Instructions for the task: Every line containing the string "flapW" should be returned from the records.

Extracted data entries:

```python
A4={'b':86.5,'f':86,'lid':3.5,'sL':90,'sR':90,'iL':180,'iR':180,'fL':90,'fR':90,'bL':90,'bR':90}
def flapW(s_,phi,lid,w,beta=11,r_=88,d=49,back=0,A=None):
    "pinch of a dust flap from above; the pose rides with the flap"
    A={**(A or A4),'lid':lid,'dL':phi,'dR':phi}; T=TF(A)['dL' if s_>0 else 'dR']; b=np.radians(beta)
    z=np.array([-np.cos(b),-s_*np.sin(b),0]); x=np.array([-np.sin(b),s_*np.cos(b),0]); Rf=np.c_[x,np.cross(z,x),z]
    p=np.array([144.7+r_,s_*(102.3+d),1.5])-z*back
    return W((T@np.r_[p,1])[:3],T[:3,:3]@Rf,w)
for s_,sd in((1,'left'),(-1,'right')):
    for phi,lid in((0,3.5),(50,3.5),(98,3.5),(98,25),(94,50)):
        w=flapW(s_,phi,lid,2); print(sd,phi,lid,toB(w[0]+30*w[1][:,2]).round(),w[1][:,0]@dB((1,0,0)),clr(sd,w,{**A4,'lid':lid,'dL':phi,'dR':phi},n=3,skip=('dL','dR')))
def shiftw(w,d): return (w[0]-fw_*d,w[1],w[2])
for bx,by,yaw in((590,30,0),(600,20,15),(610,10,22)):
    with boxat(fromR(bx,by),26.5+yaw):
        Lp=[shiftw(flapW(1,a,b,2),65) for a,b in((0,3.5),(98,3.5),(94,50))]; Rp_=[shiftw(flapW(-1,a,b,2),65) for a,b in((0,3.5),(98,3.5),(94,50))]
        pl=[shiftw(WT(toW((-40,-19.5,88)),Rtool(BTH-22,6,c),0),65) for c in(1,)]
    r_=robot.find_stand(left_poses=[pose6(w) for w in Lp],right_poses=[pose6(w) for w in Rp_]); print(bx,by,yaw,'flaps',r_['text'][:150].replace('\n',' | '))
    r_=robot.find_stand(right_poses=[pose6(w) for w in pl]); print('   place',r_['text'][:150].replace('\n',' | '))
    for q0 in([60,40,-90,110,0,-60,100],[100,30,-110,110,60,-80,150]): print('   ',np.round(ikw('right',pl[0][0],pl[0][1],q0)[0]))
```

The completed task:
def flapW(s_,phi,lid,w,beta=11,r_=88,d=49,back=0,A=None):
        w=flapW(s_,phi,lid,2); print(sd,phi,lid,toB(w[0]+30*w[1][:,2]).round(),w[1][:,0]@dB((1,0,0)),clr(sd,w,{**A4,'lid':lid,'dL':phi,'dR':phi},n=3,skip=('dL','dR')))
        Lp=[shiftw(flapW(1,a,b,2),65) for a,b in((0,3.5),(98,3.5),(94,50))]; Rp_=[shiftw(flapW(-1,a,b,2),65) for a,b in((0,3.5),(98,3.5),(94,50))]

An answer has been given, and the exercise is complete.